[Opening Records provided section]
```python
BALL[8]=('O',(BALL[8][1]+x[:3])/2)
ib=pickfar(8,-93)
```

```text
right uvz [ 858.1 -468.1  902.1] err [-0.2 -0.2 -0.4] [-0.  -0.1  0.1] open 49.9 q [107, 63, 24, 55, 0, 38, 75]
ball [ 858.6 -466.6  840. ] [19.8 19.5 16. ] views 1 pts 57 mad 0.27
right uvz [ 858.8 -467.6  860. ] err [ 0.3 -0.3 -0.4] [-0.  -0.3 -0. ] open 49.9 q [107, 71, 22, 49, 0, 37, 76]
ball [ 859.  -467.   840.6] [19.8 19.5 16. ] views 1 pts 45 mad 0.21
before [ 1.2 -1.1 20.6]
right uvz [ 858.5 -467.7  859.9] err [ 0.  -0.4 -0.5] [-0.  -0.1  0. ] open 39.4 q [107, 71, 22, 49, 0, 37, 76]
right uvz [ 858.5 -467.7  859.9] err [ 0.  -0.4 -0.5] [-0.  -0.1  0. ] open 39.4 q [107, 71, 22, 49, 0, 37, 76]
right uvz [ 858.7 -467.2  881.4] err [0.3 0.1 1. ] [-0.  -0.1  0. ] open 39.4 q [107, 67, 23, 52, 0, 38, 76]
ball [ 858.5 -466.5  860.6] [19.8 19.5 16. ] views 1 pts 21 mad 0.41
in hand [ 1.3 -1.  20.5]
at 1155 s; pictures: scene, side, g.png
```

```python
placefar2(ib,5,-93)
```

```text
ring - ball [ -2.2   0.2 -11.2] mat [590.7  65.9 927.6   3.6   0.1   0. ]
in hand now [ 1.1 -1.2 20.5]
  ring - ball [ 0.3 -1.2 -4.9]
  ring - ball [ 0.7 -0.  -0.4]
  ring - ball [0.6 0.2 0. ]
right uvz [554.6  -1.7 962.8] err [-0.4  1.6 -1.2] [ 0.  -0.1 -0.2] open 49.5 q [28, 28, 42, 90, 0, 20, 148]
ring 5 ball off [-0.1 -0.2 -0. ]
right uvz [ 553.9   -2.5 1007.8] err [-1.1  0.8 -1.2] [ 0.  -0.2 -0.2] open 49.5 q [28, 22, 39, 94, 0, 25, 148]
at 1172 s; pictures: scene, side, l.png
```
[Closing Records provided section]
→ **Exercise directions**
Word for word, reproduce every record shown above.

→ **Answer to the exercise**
```python
BALL[8]=('O',(BALL[8][1]+x[:3])/2)
ib=pickfar(8,-93)
```

```text
right uvz [ 858.1 -468.1  902.1] err [-0.2 -0.2 -0.4] [-0.  -0.1  0.1] open 49.9 q [107, 63, 24, 55, 0, 38, 75]
ball [ 858.6 -466.6  840. ] [19.8 19.5 16. ] views 1 pts 57 mad 0.27
right uvz [ 858.8 -467.6  860. ] err [ 0.3 -0.3 -0.4] [-0.  -0.3 -0. ] open 49.9 q [107, 71, 22, 49, 0, 37, 76]
ball [ 859.  -467.   840.6] [19.8 19.5 16. ] views 1 pts 45 mad 0.21
before [ 1.2 -1.1 20.6]
right uvz [ 858.5 -467.7  859.9] err [ 0.  -0.4 -0.5] [-0.  -0.1  0. ] open 39.4 q [107, 71, 22, 49, 0, 37, 76]
right uvz [ 858.5 -467.7  859.9] err [ 0.  -0.4 -0.5] [-0.  -0.1  0. ] open 39.4 q [107, 71, 22, 49, 0, 37, 76]
right uvz [ 858.7 -467.2  881.4] err [0.3 0.1 1. ] [-0.  -0.1  0. ] open 39.4 q [107, 67, 23, 52, 0, 38, 76]
ball [ 858.5 -466.5  860.6] [19.8 19.5 16. ] views 1 pts 21 mad 0.41
in hand [ 1.3 -1.  20.5]
at 1155 s; pictures: scene, side, g.png
```

```python
placefar2(ib,5,-93)
```

```text
ring - ball [ -2.2   0.2 -11.2] mat [590.7  65.9 927.6   3.6   0.1   0. ]
in hand now [ 1.1 -1.2 20.5]
  ring - ball [ 0.3 -1.2 -4.9]
  ring - ball [ 0.7 -0.  -0.4]
  ring - ball [0.6 0.2 0. ]
right uvz [554.6  -1.7 962.8] err [-0.4  1.6 -1.2] [ 0.  -0.1 -0.2] open 49.5 q [28, 28, 42, 90, 0, 20, 148]
ring 5 ball off [-0.1 -0.2 -0. ]
right uvz [ 553.9   -2.5 1007.8] err [-1.1  0.8 -1.2] [ 0.  -0.2 -0.2] open 49.5 q [28, 22, 39, 94, 0, 25, 148]
at 1172 s; pictures: scene, side, l.png
```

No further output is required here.